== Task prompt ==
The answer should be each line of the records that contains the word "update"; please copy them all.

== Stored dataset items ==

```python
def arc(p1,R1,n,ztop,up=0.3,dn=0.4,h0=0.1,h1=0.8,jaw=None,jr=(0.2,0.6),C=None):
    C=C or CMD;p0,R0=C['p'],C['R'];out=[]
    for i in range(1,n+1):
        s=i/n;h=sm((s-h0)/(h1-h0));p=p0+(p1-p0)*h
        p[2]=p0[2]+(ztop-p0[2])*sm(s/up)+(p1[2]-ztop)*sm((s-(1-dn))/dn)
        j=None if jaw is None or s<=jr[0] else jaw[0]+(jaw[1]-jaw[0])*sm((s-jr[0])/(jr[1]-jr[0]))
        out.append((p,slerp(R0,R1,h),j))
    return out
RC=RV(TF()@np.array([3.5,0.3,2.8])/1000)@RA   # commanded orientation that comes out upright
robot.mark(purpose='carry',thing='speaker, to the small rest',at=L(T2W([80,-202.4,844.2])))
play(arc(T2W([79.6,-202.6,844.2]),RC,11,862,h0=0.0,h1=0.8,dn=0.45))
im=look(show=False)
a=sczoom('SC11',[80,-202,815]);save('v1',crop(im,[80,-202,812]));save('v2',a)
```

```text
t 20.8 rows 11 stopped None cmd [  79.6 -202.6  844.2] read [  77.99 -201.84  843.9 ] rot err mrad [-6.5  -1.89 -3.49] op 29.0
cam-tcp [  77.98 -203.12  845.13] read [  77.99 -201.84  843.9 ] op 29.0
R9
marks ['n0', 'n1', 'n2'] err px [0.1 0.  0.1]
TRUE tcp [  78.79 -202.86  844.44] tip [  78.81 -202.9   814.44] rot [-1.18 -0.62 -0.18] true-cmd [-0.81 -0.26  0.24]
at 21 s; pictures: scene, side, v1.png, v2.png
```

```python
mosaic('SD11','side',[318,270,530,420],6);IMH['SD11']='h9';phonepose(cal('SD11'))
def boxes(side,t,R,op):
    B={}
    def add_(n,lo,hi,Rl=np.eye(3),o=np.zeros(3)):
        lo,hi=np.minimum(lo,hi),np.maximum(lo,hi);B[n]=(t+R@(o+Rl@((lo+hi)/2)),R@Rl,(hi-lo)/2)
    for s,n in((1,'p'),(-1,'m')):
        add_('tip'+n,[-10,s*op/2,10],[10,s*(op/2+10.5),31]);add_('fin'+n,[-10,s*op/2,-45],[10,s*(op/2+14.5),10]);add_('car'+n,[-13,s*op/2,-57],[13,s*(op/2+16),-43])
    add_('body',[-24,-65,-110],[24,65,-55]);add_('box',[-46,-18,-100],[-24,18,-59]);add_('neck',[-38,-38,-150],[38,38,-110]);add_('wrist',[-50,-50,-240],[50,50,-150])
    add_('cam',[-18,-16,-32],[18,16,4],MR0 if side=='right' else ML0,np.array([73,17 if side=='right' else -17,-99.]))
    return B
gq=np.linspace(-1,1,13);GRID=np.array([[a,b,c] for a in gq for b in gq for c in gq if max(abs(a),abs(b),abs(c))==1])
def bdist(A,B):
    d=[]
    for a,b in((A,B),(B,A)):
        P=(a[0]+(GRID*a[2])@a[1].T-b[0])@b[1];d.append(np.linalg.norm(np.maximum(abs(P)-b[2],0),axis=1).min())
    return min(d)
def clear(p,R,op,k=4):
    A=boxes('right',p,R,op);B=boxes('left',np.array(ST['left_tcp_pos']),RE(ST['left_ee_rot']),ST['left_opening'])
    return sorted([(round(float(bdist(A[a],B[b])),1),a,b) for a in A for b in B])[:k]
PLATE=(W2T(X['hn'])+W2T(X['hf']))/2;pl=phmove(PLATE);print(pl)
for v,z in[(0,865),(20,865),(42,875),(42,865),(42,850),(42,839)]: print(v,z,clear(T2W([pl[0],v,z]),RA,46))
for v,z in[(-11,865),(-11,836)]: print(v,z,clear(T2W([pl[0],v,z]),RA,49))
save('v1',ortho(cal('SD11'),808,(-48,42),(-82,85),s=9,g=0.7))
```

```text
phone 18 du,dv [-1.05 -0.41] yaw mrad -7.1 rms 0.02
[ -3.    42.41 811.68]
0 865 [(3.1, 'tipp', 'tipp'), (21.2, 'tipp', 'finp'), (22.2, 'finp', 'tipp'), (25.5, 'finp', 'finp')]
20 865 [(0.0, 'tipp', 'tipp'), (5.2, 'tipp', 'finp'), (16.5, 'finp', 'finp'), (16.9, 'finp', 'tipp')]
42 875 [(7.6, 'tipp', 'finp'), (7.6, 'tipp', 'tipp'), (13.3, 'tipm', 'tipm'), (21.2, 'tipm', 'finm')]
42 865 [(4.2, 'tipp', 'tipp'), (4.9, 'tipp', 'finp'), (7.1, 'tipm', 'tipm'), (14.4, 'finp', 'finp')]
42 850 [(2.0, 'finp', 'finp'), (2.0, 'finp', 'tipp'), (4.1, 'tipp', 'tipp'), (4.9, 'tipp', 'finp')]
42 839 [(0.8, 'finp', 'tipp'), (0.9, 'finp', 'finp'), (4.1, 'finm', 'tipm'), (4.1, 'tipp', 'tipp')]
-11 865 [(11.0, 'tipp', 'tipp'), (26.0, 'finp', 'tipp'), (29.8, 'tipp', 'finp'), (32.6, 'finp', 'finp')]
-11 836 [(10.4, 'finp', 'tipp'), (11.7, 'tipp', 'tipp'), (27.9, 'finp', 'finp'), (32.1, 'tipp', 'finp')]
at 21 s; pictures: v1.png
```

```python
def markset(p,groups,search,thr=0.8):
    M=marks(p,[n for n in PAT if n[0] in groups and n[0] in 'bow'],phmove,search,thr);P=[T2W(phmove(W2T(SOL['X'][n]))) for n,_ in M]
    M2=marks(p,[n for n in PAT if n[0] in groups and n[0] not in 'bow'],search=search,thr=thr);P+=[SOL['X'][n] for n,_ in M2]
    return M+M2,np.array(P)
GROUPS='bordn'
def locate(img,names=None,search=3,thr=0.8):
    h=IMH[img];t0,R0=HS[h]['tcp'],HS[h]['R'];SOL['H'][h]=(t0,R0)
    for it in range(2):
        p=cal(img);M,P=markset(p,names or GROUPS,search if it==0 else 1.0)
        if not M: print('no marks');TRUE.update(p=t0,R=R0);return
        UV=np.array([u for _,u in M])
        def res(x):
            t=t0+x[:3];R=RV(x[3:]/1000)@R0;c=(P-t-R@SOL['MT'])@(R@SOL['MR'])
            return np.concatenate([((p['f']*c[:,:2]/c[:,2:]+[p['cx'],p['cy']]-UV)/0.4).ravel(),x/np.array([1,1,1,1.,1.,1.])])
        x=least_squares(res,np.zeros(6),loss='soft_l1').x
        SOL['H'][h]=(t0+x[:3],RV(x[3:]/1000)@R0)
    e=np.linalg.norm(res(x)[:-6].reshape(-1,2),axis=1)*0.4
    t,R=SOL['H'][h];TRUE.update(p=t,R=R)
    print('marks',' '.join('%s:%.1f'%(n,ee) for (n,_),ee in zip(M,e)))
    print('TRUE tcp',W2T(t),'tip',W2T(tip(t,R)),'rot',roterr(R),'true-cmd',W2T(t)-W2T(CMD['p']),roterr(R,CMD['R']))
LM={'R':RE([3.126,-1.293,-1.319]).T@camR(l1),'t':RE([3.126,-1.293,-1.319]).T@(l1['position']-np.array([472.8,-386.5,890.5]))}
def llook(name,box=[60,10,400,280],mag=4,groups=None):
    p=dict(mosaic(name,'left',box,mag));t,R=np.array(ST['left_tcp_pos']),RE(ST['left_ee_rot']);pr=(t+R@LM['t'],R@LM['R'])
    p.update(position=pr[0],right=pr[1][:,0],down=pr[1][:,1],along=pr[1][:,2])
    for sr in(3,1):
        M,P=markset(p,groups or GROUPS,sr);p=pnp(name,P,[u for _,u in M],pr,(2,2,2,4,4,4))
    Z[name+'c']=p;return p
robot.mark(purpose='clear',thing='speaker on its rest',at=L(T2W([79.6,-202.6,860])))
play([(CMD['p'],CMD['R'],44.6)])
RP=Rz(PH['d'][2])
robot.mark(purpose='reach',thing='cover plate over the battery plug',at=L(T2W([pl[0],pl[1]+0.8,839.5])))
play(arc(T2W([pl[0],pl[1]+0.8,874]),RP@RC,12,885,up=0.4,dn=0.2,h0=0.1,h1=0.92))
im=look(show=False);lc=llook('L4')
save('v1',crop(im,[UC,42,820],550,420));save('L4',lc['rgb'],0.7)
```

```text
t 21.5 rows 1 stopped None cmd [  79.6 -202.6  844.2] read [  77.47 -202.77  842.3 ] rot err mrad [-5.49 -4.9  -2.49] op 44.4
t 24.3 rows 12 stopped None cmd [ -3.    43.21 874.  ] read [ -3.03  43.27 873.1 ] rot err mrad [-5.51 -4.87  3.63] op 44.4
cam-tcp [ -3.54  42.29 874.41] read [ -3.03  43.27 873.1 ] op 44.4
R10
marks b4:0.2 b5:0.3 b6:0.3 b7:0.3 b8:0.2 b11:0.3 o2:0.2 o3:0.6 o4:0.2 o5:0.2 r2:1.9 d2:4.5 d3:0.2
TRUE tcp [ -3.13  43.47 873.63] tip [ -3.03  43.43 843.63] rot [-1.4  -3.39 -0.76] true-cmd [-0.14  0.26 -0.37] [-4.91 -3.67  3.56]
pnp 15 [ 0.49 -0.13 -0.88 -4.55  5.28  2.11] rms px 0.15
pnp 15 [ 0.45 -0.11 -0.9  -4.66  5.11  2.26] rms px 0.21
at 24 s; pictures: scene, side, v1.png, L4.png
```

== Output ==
        if not M: print('no marks');TRUE.update(p=t0,R=R0);return
    t,R=SOL['H'][h];TRUE.update(p=t,R=R)
    p.update(position=pr[0],right=pr[1][:,0],down=pr[1][:,1],along=pr[1][:,2])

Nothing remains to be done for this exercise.